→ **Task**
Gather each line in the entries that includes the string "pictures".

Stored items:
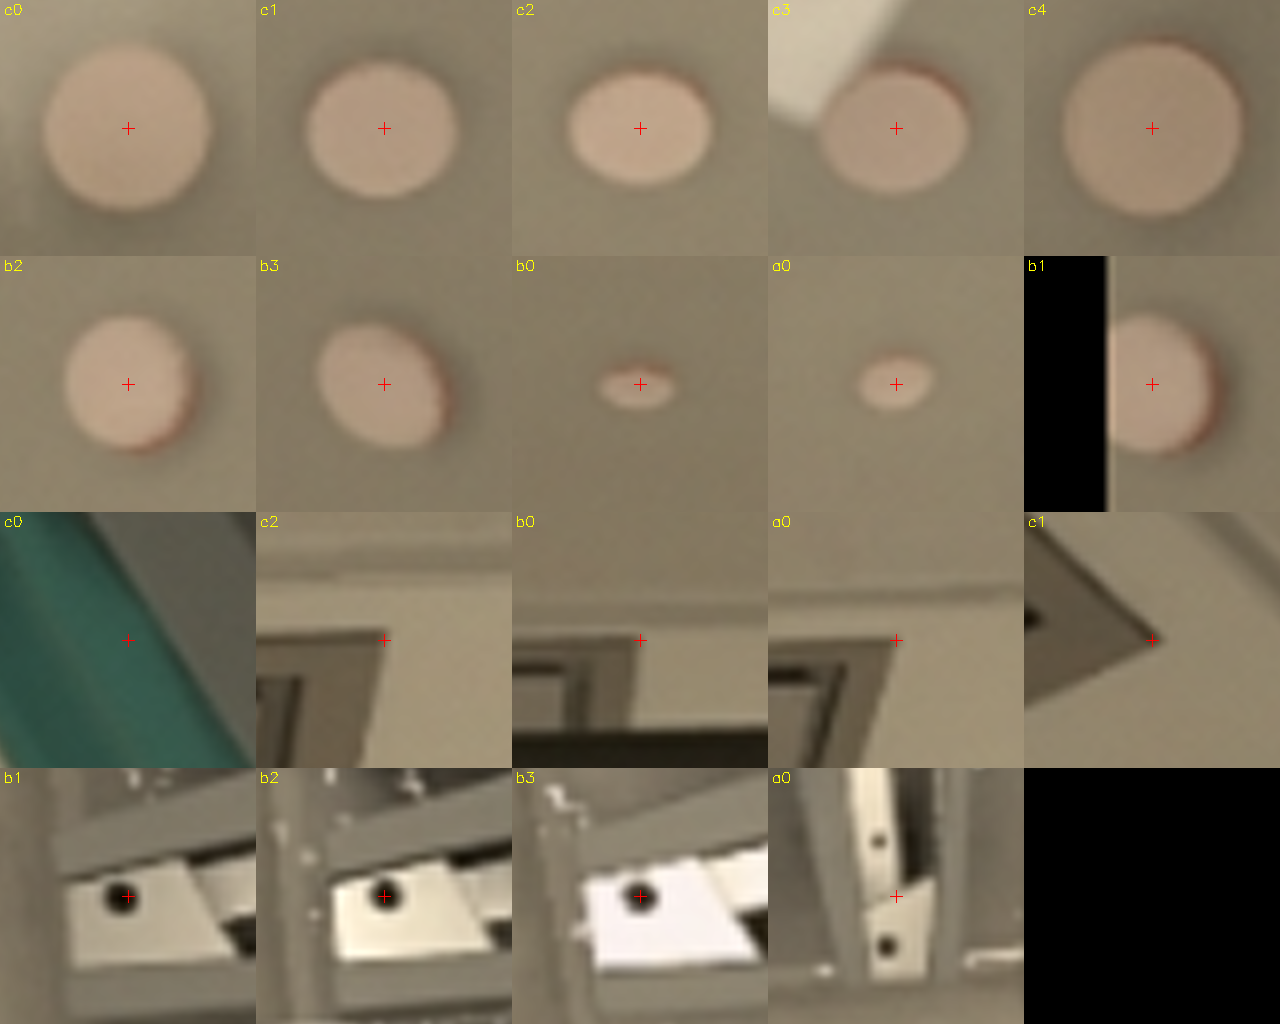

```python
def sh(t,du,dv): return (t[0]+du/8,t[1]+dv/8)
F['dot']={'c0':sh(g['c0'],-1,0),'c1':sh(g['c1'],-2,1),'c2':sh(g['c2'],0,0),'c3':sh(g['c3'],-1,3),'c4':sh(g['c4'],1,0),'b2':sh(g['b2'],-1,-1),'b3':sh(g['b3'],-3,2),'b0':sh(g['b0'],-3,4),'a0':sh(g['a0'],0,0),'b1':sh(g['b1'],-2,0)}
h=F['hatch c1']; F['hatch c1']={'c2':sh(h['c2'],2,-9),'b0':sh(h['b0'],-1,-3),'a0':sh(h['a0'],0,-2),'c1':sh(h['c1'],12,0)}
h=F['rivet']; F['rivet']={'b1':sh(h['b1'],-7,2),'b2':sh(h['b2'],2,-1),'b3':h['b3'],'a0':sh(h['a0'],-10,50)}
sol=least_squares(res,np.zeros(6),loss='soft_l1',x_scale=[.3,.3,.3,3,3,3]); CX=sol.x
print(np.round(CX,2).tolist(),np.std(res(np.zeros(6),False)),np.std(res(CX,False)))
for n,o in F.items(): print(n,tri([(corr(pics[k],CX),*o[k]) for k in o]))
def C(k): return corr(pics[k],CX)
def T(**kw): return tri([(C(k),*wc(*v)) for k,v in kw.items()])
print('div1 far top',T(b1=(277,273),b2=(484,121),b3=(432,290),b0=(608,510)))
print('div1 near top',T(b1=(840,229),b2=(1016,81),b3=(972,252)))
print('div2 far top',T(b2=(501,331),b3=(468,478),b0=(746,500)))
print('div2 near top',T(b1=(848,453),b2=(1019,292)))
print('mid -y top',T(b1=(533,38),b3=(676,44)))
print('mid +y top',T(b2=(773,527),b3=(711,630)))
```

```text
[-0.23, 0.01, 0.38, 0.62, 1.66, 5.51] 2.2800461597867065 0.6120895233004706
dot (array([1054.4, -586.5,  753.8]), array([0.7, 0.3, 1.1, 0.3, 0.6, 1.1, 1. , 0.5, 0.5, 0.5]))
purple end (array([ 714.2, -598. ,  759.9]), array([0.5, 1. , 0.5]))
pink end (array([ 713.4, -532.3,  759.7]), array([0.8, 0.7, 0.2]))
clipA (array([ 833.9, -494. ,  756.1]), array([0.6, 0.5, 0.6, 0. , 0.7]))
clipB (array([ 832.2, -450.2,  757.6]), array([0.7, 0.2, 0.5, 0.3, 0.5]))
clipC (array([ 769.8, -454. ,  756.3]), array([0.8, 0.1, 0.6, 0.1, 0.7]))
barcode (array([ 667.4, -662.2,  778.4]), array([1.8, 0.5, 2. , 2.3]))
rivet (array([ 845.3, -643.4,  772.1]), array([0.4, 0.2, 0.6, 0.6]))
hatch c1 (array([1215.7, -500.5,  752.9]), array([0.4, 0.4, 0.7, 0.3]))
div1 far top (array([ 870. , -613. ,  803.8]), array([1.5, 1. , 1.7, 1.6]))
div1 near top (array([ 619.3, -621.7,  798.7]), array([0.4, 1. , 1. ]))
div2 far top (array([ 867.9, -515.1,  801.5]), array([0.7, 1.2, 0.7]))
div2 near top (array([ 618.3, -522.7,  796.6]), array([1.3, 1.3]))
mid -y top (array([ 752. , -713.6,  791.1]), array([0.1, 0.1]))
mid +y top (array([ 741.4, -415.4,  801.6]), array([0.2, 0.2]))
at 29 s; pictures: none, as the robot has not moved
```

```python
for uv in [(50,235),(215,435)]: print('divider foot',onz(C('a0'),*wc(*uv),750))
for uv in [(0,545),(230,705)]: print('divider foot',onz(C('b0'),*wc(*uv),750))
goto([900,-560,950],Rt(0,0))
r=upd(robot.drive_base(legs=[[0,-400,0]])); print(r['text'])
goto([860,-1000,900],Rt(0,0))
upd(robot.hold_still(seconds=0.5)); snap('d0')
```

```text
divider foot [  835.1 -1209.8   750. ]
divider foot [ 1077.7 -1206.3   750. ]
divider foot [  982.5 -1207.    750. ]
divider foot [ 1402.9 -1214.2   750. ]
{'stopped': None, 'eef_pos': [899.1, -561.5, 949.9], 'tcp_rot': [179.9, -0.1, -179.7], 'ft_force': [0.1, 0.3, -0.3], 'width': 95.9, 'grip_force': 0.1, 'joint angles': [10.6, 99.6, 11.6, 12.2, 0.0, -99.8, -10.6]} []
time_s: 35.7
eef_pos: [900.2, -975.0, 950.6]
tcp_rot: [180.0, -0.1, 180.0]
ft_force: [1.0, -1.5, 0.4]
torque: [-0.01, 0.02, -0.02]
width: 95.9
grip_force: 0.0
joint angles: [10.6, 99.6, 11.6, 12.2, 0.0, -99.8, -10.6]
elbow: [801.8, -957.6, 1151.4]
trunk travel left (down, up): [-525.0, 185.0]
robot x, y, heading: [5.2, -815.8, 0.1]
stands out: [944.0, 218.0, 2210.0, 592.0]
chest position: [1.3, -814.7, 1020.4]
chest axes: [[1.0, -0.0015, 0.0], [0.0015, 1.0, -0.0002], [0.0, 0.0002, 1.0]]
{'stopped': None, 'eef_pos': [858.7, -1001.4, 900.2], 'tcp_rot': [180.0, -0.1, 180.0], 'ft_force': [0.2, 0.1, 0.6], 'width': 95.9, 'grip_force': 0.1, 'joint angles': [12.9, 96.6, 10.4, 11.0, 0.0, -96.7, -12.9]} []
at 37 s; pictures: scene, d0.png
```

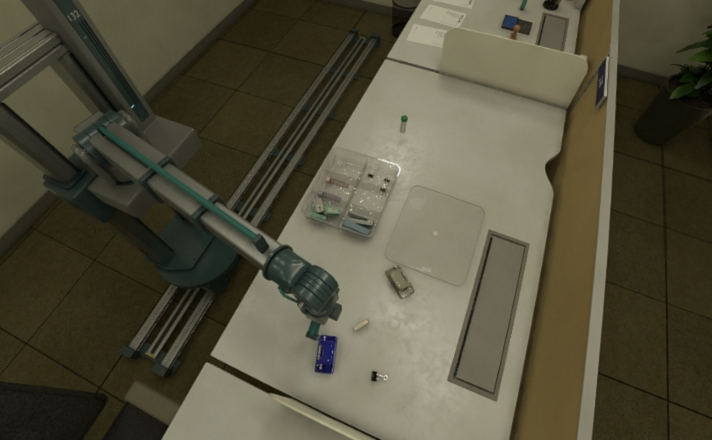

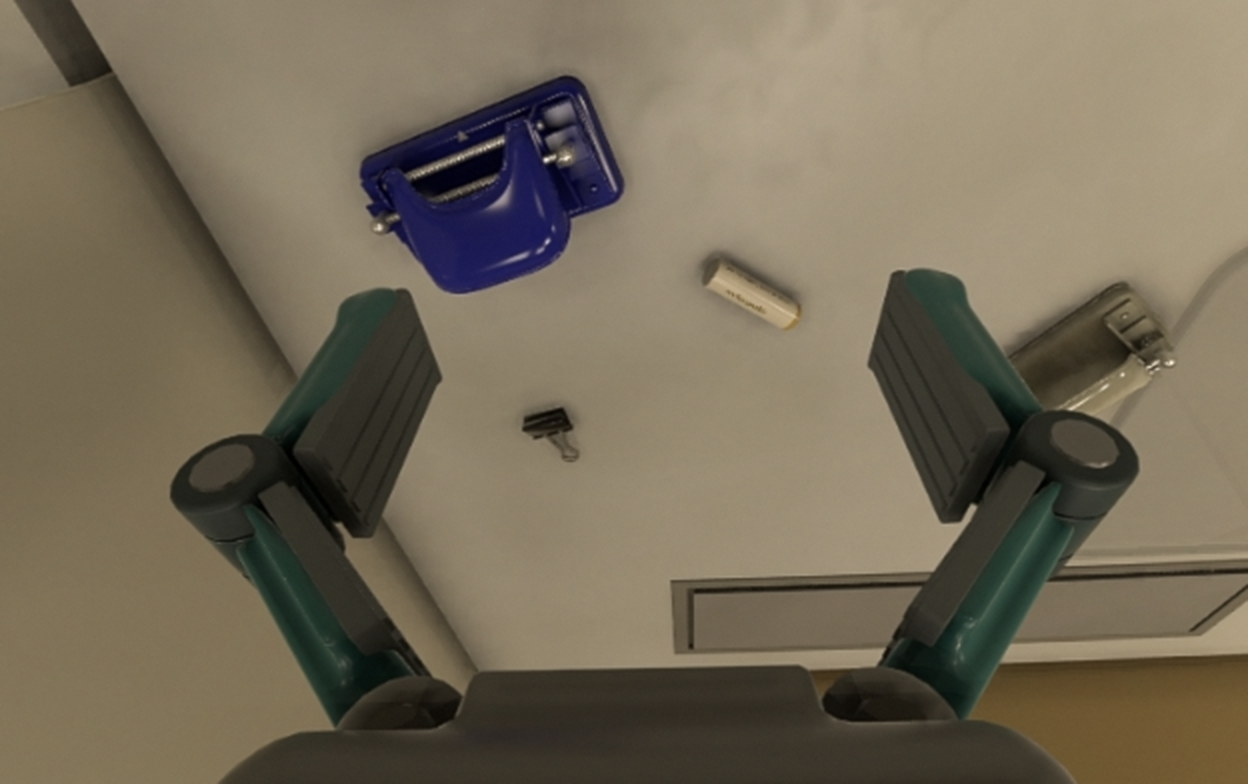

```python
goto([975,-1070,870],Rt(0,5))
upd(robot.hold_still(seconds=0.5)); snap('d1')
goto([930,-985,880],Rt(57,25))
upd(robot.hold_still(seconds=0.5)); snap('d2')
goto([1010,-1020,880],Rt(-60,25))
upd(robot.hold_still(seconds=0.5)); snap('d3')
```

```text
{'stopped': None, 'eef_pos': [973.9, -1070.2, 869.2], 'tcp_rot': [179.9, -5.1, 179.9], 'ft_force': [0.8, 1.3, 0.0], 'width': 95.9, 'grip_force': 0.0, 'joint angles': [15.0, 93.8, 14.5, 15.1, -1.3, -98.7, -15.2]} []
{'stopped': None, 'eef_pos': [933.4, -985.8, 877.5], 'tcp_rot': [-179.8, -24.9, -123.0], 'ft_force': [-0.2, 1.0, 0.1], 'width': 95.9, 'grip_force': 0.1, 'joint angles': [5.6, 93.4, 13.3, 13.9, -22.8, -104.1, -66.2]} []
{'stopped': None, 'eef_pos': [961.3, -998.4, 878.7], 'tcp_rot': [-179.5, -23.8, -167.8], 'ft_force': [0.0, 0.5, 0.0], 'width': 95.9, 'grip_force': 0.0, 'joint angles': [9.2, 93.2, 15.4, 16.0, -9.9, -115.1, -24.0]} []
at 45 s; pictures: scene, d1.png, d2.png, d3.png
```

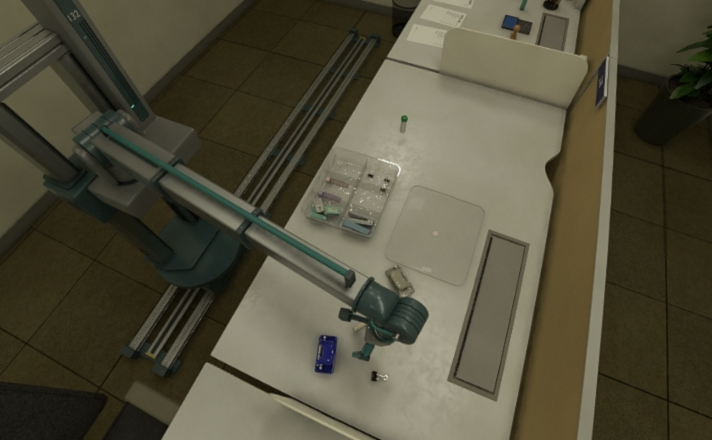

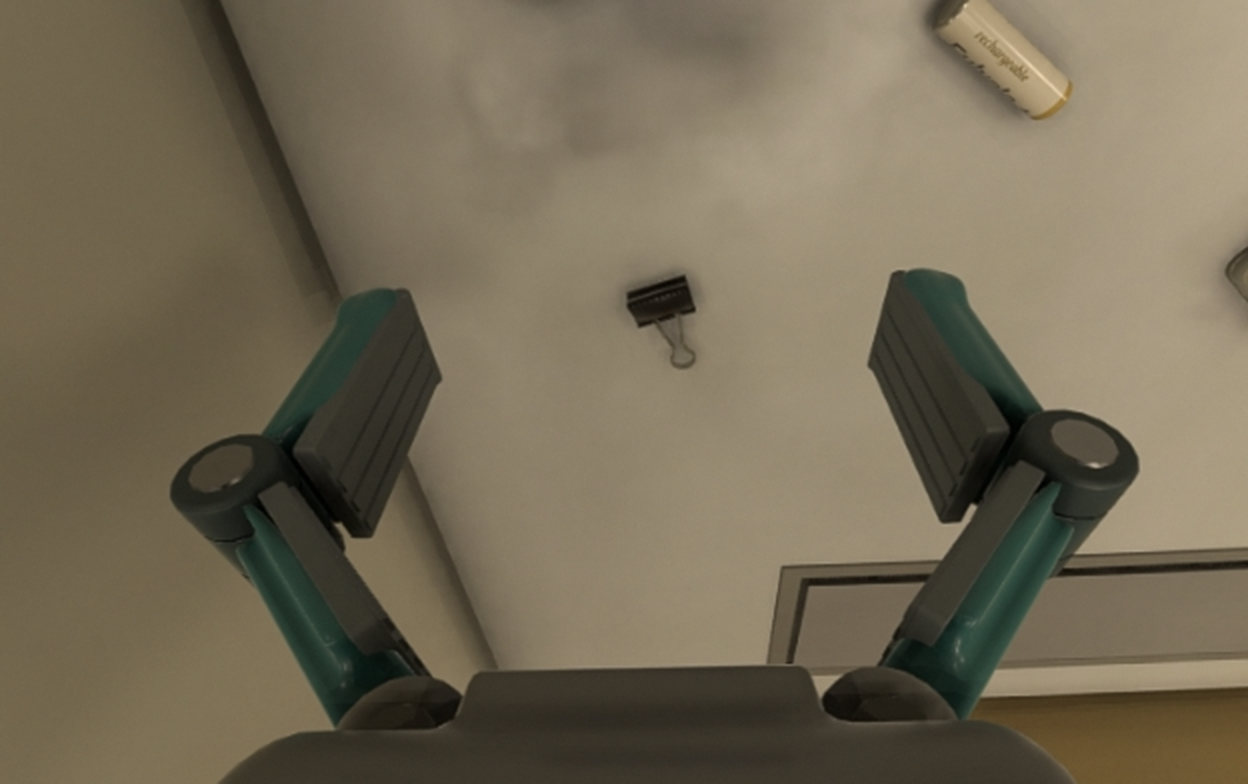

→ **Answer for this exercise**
at 29 s; pictures: none, as the robot has not moved
at 37 s; pictures: scene, d0.png
at 45 s; pictures: scene, d1.png, d2.png, d3.png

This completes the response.